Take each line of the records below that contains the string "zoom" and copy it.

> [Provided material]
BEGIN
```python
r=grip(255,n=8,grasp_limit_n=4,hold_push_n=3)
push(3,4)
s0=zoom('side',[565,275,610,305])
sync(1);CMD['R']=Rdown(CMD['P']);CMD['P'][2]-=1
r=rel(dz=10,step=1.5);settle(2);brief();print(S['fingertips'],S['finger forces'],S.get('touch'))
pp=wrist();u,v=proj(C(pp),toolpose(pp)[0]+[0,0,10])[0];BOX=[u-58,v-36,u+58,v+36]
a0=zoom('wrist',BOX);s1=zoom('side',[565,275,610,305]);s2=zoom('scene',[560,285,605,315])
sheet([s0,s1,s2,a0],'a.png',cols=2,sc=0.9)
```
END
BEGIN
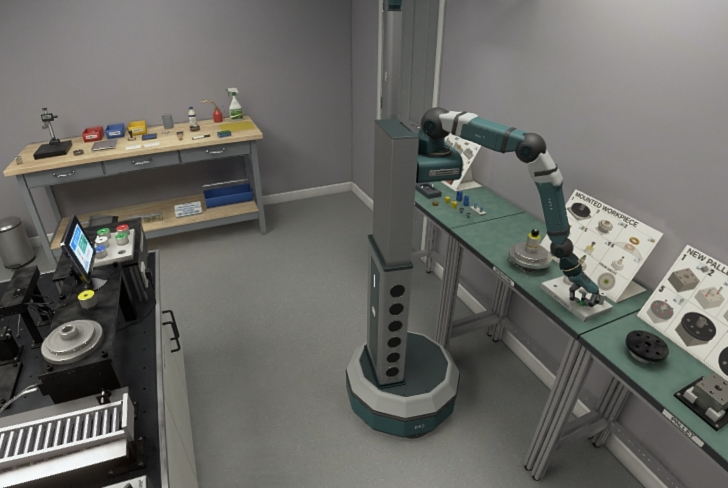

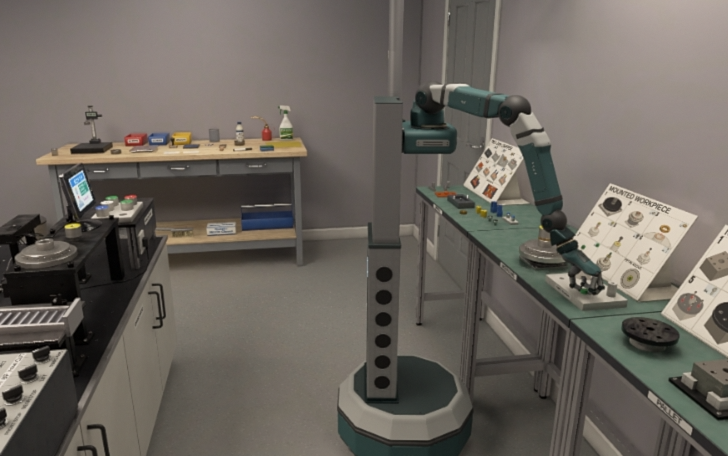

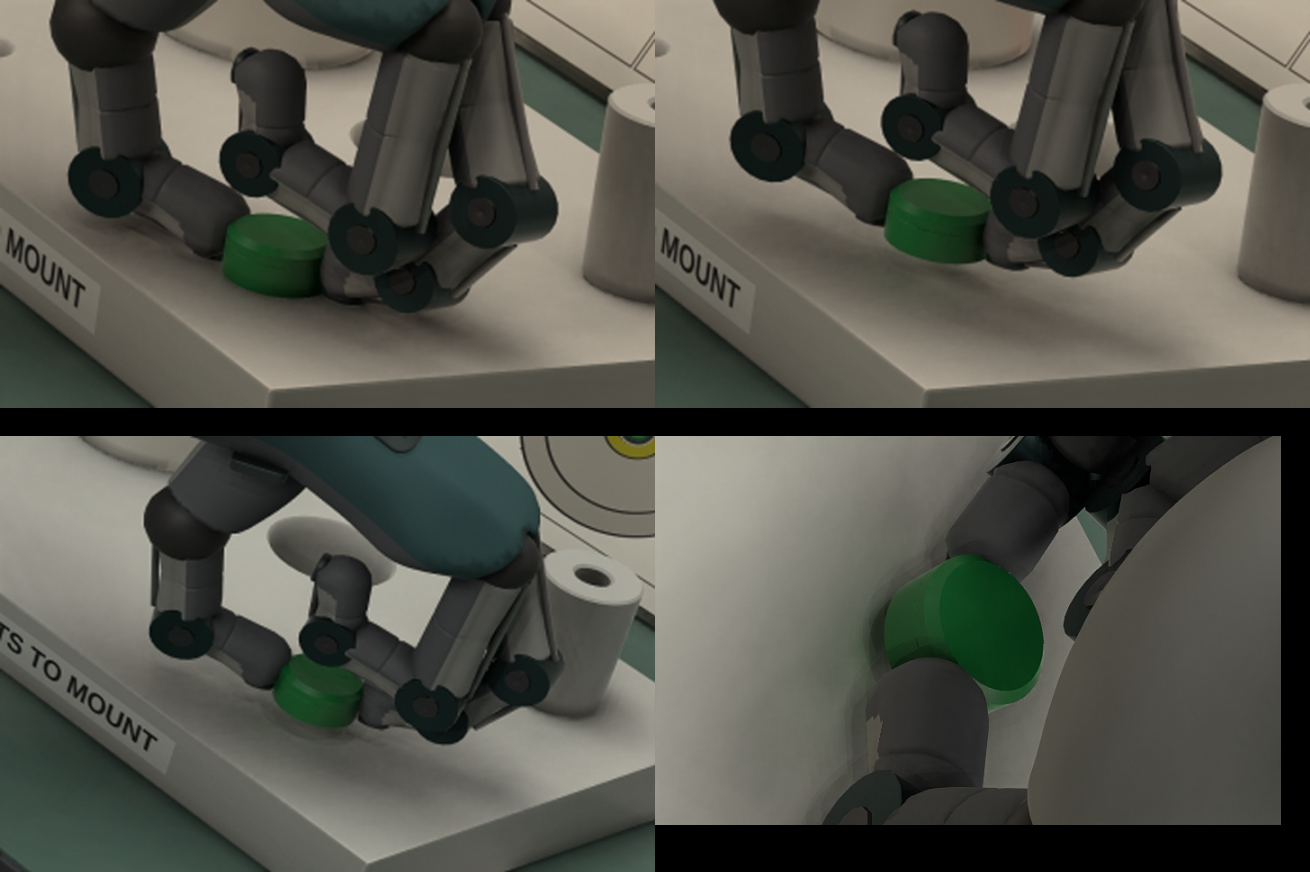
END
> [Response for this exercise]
s0=zoom('side',[565,275,610,305])
a0=zoom('wrist',BOX);s1=zoom('side',[565,275,610,305]);s2=zoom('scene',[560,285,605,315])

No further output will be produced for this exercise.